Voici les chantier ouverts à partir de l'été 1981 :

-Prise de contrôle de Pathé. Havas détient 10% dans cette société qui appartient à la banque Rivaud. Le directeur financier me dit qu'une banque nous propose de racheter les 15% qu'elle y détient, que c'est une excellente affaire, très sous-estimée, ne serait-ce que par son patrimoine immobilier (le plus important réseau de salles dans le centre-ville de toute la France). Nous achetons et commençons à "ramasser" pour tenter de devenir majoritaire (Rivaud ne semble pas contrôler vraiment sa majorité). Nous y parviendrons presque, jusqu'à un veto "politique" assez surprenant qui me valut une de nos nombreuses "discussions musclées" avec Rousselet, et un "cours", dans le cadre de mon stage, sur le financement des partis politiques.

-Etude et "copie" du système de gestion d'une télévision hertzienne à péage sur le modèle de On TV (petite chaîne de Los Angeles repérée par Driencourt dont ils "récupèrent", avec Frédéric Chapu, le logiciel pour la logistique de la chaïne.
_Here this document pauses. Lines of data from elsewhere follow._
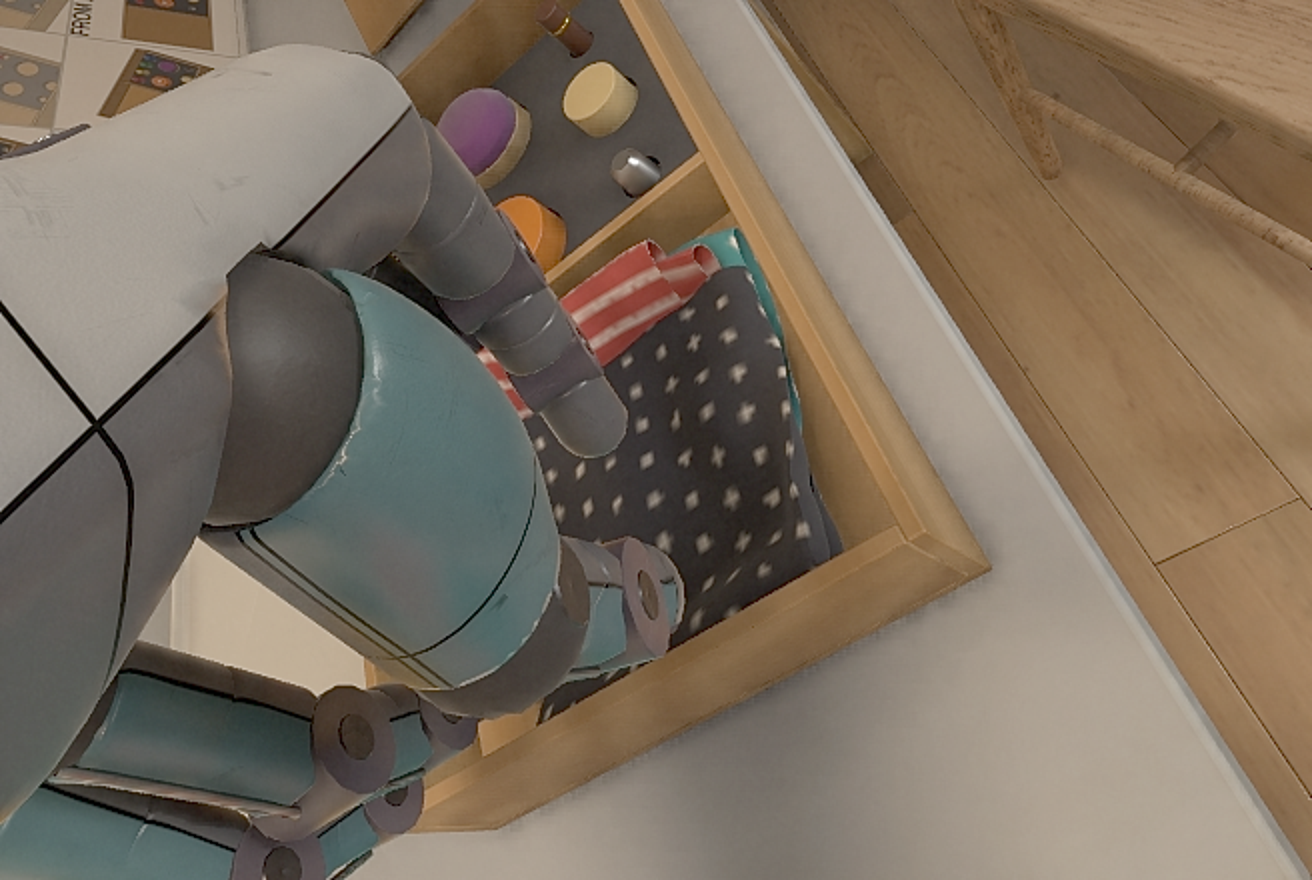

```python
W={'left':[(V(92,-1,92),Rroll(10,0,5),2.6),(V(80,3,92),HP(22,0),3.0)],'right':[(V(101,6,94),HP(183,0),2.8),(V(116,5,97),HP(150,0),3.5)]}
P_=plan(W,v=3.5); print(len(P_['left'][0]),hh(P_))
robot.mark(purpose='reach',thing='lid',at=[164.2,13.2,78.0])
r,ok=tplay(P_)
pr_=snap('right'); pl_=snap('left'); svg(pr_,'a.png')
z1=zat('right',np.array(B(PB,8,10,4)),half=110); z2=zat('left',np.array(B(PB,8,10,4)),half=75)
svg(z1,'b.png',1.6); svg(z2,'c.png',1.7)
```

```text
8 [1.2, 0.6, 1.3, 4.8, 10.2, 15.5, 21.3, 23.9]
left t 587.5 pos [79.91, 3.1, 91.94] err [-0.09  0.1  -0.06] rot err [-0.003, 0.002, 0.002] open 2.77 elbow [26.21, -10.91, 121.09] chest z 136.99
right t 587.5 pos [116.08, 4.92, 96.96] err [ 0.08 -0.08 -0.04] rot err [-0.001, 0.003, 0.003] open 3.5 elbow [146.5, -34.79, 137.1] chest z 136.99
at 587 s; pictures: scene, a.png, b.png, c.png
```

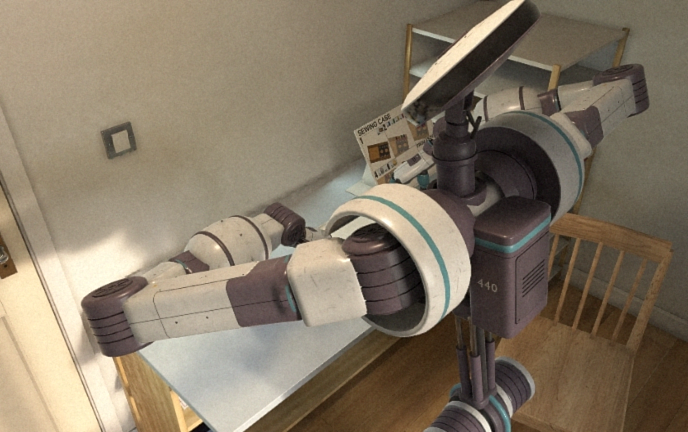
Frédéric Chapu avait travaillé avec Jean Frydman sur le projet TVCS qui voulait faire de la communication d'entreprise sur le service public et avait commencé à chercher un décodeur pour ce faire. Cet épisode laissera Frydman, parmi beaucoup d'autres candidats en paternité, avec le sentiment que Canal+ était sa chose et qu'on lui avait volé pour des raisons politiques (Il avait hébergé Giscard dans son ranch canadien après sa défaite). Je recruterai quand même dans notre équipe son neveu Marc.(qui sera, plus tard, à l'initiative du X sur canal).
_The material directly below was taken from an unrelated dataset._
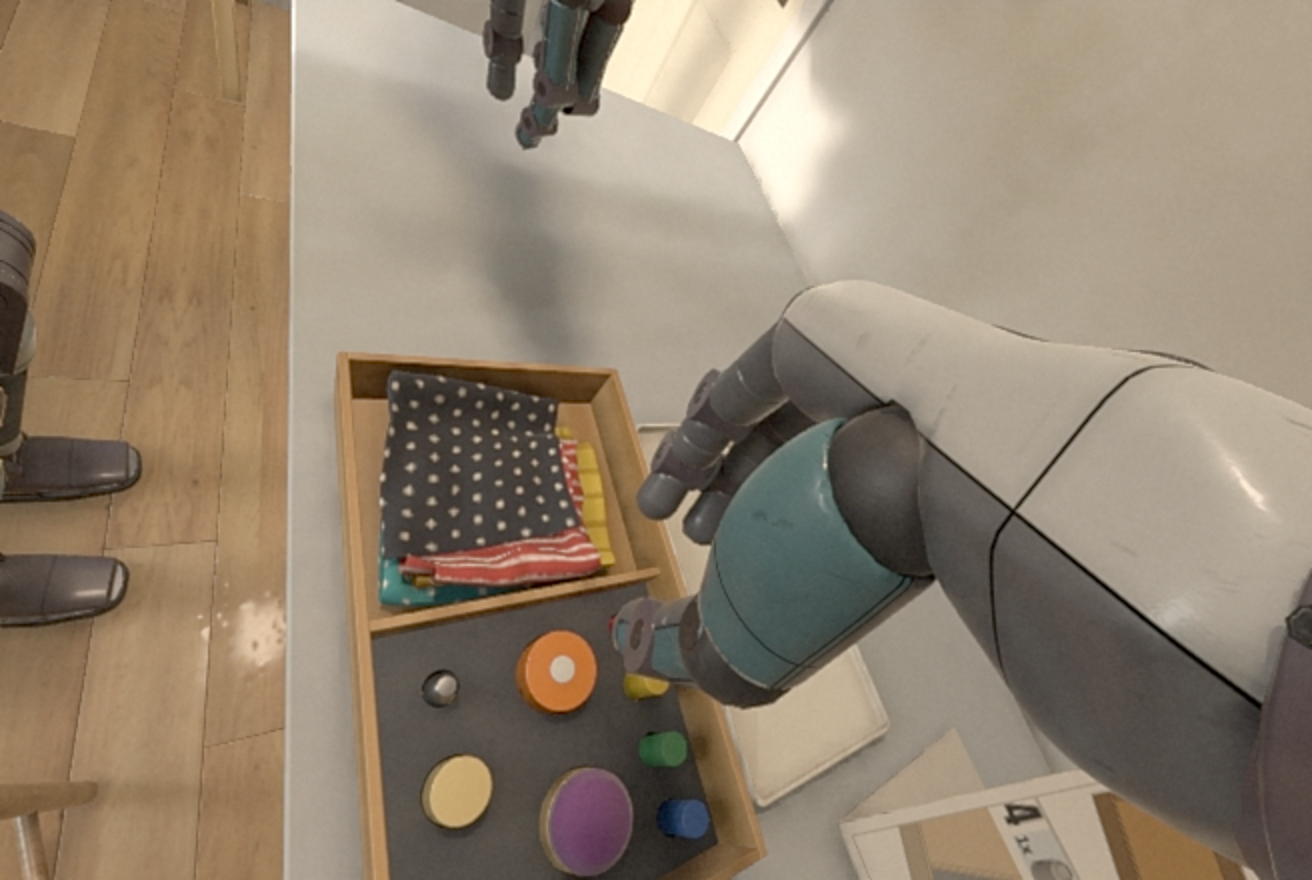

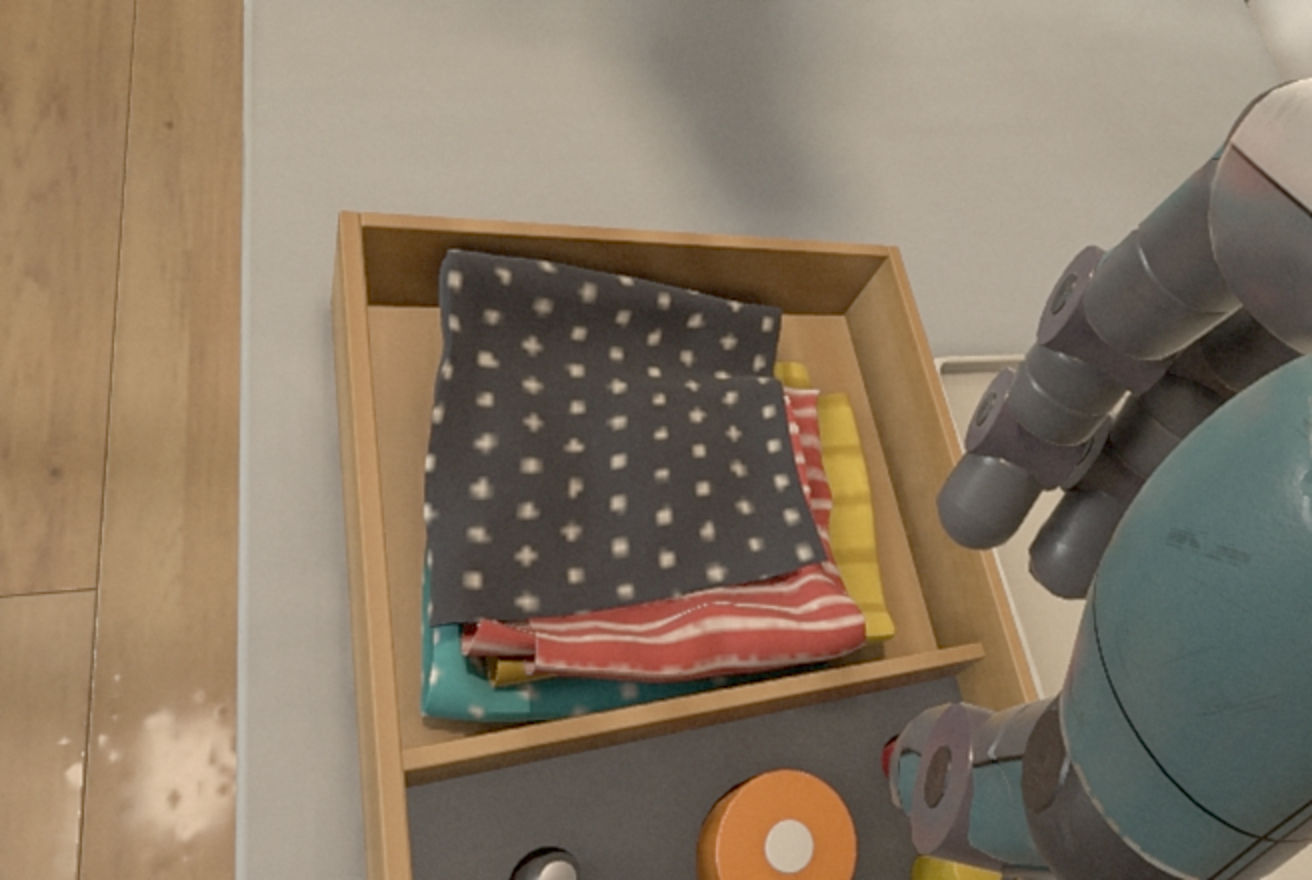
-Rédaction du contrat de concession de service public par Marie Castaing avec le SJTI. Tout était à inventer dans ce domaine. C'est Bernard Millet et Brun-Buisson (un "copain d'avant" de Sciences Po qui sont nos principaux interlocuteurs.)

-Adoption d'un décodeur, nous faisons appel à un ami d'Antoine Lefébure, Sylvain Anichini, dont les installations sur le toit au dessus de sa petite chambre m'avaient beaucoup impressionnées. Il semblait pouvoir tout pirater, y compris les messages codés des satellites espions soviétiques. La question du piratage était une des questions clef, Thomson nous proposait un décodeur inviolable à 2.000 Francs pièce. (C'était 20 fois le prix que nous nous étions fixés dans le business plan).
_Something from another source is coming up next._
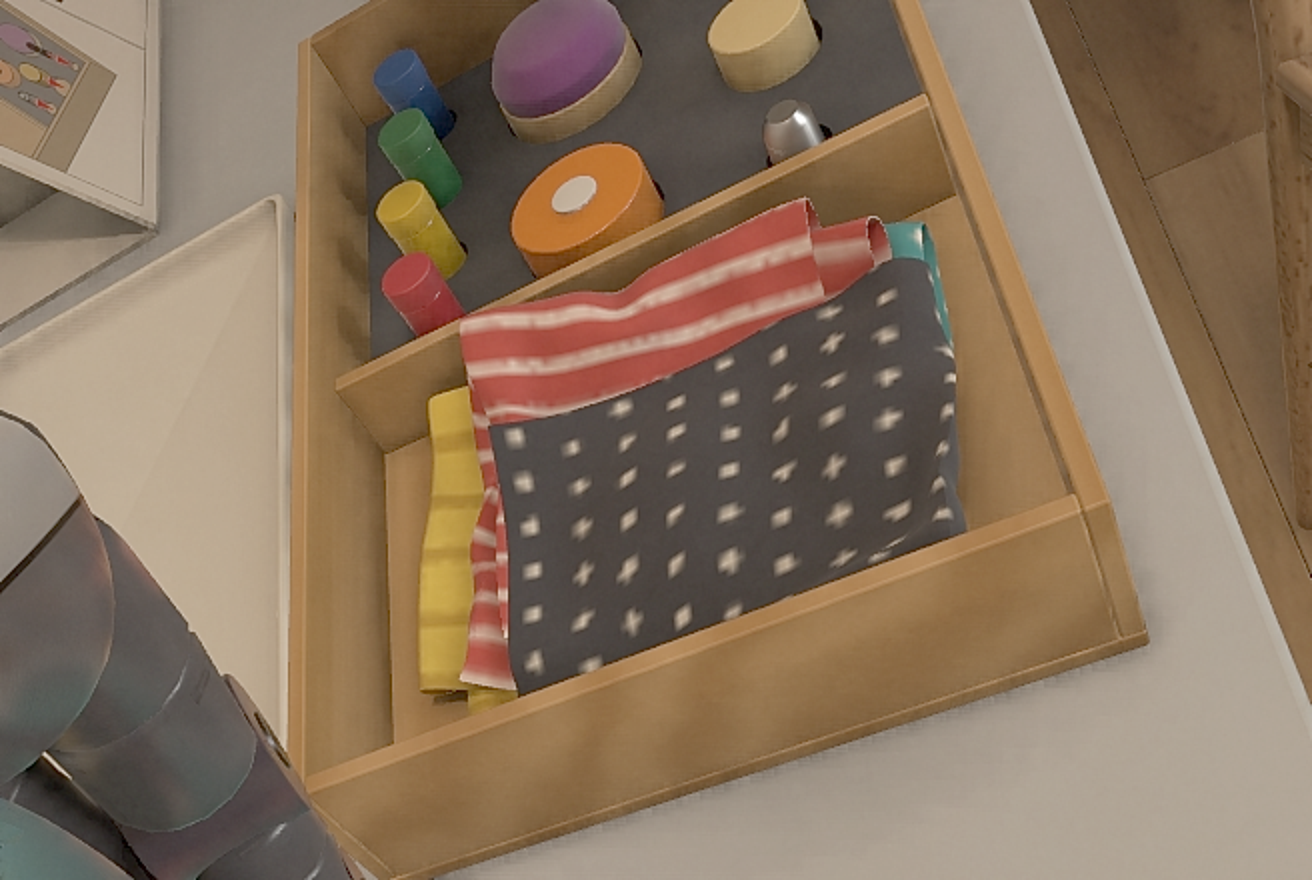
- Amorce des discussions avec les représentants de l'industrie du Cinéma représentés par le BLIC, dominé par les exploitants de salles. Il s'agissait d'obtenir leur accord pour une diffusion des films un an après la sortie en salle et de définir un montant d'engagement financier annuel sur la production française. Grands souvenirs de dîners ou déjeuner passionnants avec Jean-Pierre Rassam ou Jean-Luc Godard que Driencourt m'avait présentés pour ne pas uniquement parler avec les "officiels". En fait, des hommes comme eux, avaient tout de suite compris le projet, alors qu'il fallut bien deux ans aux autres pour commencer à entrer dans le sujet et admettre que Canal + ne signait pas la mort du cinéma français, bien au contraire.

Tout était sur les rails et quand Rousselet fut nommé Président (Fin 82) le business plan était prêt (Il n'y avait plus qu'à enlever la barre oblique du 4 de Canal 4.) nous le lui présentons en réunion plénière (avec tous les patrons de filiales). Tout le monde est hostile au projet, y compris Marc Tessier, nouveau Directeur Financier, qui m'écrit une lettre "furibarde" pour me signaler que, compte tenu de ses fonctions, ce serait gentil de ma part, de le tenir au courant quand l'envie me prend d'engager la totalité du chiffre d'affaire du groupe sur une de mes lubies. Tout le monde...sauf Rousselet à qui j'avais montré une hypothèse (à peine optimiste) sur la période sensible de 1986, où le Président de Canal+ était en mesure de racheter le Groupe Havas dans son ensemble. Je me souviens que cette courbe de revenus et d'abonnés l'avait laissé rêveur. Il décidera de s'approprier le projet et de convaincre son "copain d'avant" d'y aller en lui faisant toute confiance. C'était gagné.